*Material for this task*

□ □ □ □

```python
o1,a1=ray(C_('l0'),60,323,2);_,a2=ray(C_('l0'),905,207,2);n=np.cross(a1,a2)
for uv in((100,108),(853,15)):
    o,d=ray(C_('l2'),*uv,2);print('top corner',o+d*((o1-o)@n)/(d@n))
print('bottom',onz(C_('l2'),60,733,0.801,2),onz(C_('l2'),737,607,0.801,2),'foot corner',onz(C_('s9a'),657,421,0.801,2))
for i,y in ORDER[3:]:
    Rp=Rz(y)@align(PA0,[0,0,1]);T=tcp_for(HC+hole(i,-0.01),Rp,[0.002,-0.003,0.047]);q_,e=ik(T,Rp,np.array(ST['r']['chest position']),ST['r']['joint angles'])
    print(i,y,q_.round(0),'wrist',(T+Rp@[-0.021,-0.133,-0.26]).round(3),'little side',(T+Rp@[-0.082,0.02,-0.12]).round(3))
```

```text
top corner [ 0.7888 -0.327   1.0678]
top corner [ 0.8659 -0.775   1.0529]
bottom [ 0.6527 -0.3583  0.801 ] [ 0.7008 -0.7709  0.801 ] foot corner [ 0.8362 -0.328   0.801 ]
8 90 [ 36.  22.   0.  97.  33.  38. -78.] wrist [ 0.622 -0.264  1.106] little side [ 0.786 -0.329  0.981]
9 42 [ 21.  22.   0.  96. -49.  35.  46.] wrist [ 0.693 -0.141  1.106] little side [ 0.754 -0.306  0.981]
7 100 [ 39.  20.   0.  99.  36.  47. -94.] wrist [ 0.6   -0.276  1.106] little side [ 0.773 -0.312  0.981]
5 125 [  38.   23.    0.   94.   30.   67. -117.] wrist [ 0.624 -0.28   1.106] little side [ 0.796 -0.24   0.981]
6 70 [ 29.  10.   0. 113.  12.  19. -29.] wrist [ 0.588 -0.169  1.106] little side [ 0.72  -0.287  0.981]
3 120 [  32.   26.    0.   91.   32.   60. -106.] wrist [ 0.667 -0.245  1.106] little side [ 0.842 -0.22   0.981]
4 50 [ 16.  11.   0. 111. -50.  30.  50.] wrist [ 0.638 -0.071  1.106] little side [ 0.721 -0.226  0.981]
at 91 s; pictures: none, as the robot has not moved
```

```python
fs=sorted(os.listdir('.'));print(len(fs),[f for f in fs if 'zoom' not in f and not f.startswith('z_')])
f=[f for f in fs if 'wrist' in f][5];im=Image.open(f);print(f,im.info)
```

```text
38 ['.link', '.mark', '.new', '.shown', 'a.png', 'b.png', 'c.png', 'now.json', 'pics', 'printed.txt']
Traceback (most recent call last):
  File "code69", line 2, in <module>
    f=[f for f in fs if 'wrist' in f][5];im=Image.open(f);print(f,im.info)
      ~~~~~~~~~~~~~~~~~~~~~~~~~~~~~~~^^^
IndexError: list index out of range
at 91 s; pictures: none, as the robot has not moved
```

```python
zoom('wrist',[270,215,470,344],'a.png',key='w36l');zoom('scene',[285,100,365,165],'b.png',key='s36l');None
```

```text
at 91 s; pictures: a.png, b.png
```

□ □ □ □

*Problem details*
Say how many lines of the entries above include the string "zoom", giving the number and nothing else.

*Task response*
2